Manual Risk Assessments

It’s hard to believe, but just one year ago, most cybersecurity insurance questionnaires consisted of less than ten questions, and underwriters would give companies 60 to 90 days to get the required controls in place. Today, most applications involve dozens of questions, are still highly manual, and companies only get 30 days to get their security controls in order.

Today’s manual application process means underwriters are writing policies based on guesswork that is only valid on the day it was produced. Thus, the requirement to automate the quantitative process could not be more urgent.

Automated cyber risk quantification is now a reality. Businesses should move quickly to understand their business more accurately and prioritise efforts so that critical business processes, applications, and data are protected. Security Orchestration, Automation, and Response (SOAR) can provide three specific benefits. It enables companies to proactively model and predict risk, mitigate and monitor for changes and see ‘what-if’ recommendations that drive smart actions, mitigations, and response.

Correlation & Accounting for the Attacker

Cybersecurity insurance is different from other forms of insurance primarily because cyberattacks involve two things insurance can’t measure — the attacker and the defences they try to beat.

The struggle to understand loss exposure in cybersecurity isn’t the lack of loss data – it’s the lack of being able to correlate it to a vulnerability, a deficient control, a misconfigured software or hardware, or the ability of an attacker to reach a critical system or application.

Risk quantification automatically enters data into a risk model and automation engine. Those inputs include data from your organisation as well as industry, attack, and vulnerability data aggregated through various sources. That information is then applied to the risk model and automation engine to determine the financial impact of cyber risks and the probability of success of specific attacks.

These calculations drive a variety of other activities within risk quantification that lead to the operationalisation of information across the rest of your organisation, including:

Cyber Risk Assessments

Given the advanced capabilities of cyber adversaries and their tactics, techniques, and procedures, the current cyber insurance model almost guarantees that insurance carriers will be forced to pay claims. As a result, point-in-time assessments that are manual guesswork are inadequate for protecting enterprises from the onslaught of cyberattacks.

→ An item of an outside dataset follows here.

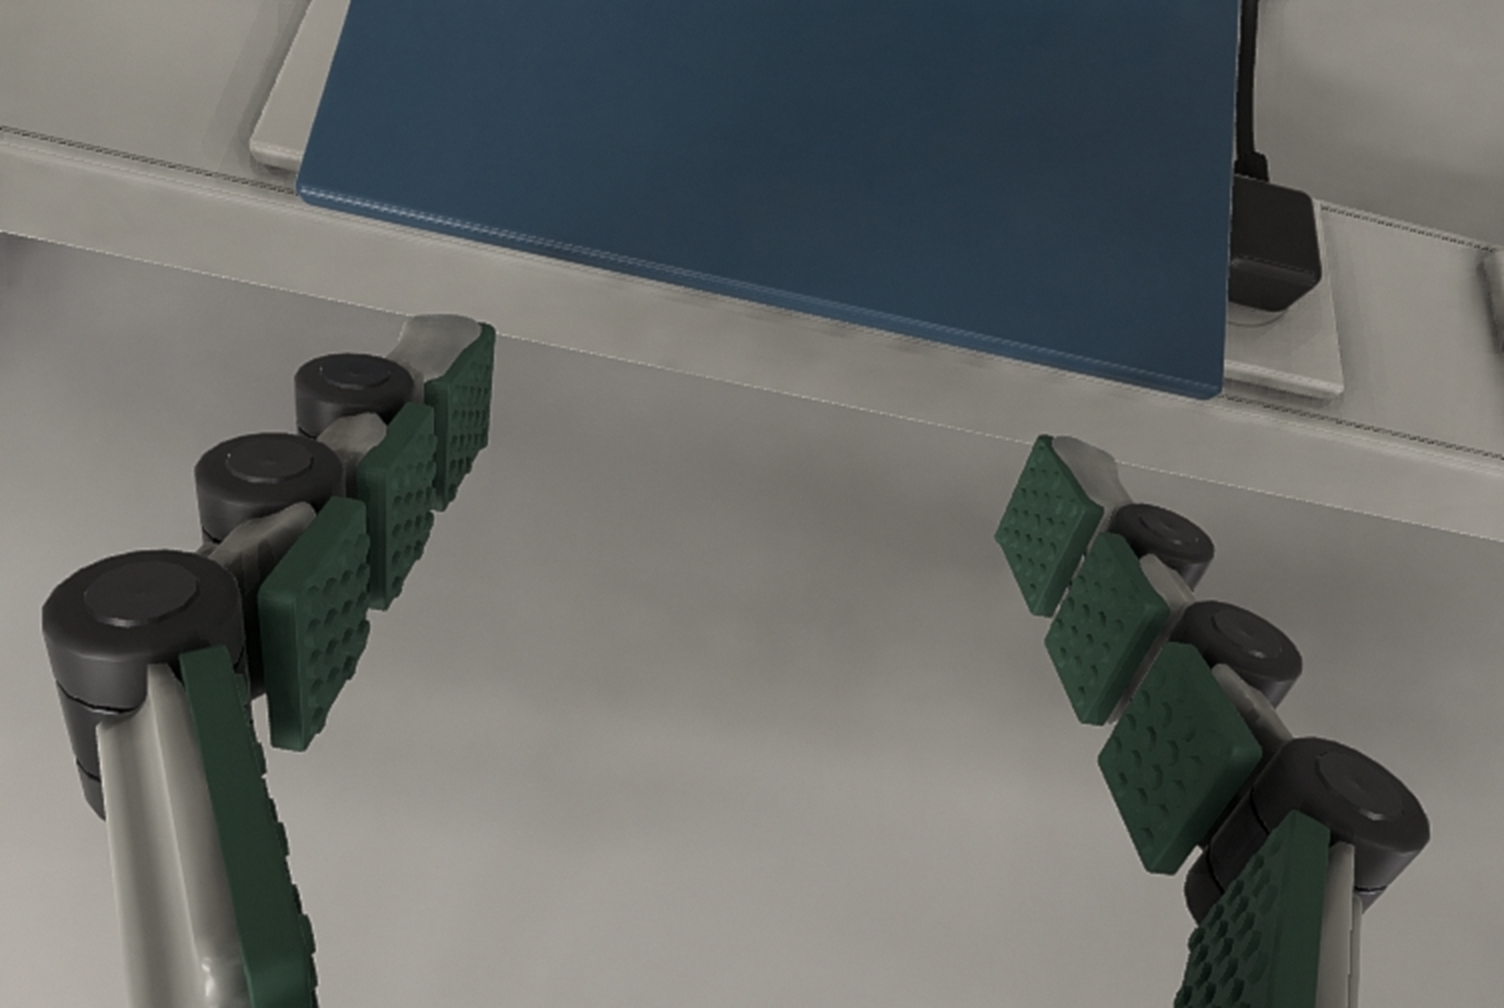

Being able to track cyber financial risk over time, understand the impact of budget decisions, and ultimately justify spending is now driving business decisions on which risks to tolerate, treat or transfer.

While the first step is to understand your organisation’s exposure in financial terms, the next is to decide how to mitigate risk. Risk quantification models many different types of attackers and attacks that may infiltrate an organisation, its controls, vulnerability data and critical applications.

Most risk quantification customers have their controls actively updated in the tool to assess which applications are most vulnerable. Still, they also provide vulnerability data that allows risk quantification to provide short-term recommendations on Common Vulnerabilities and Exposures (CVEs).

The capabilities of risk quantification can give insurance underwriters and their clients a clear picture of inherent and residual risk in a dynamic fashion. Not only is the threat landscape and the parts of it that are relevant to your business changing, but the controls, applications, endpoints, and type of data present in your environment are changing as well. Risk quantification enables you to apply these changes instantaneously to your models, allowing cyber risk measurement to move beyond point-in-time assessments and become programmatic.

Once finalised, analysis is put in a report that business leaders, board members, and insurance underwriters can understand.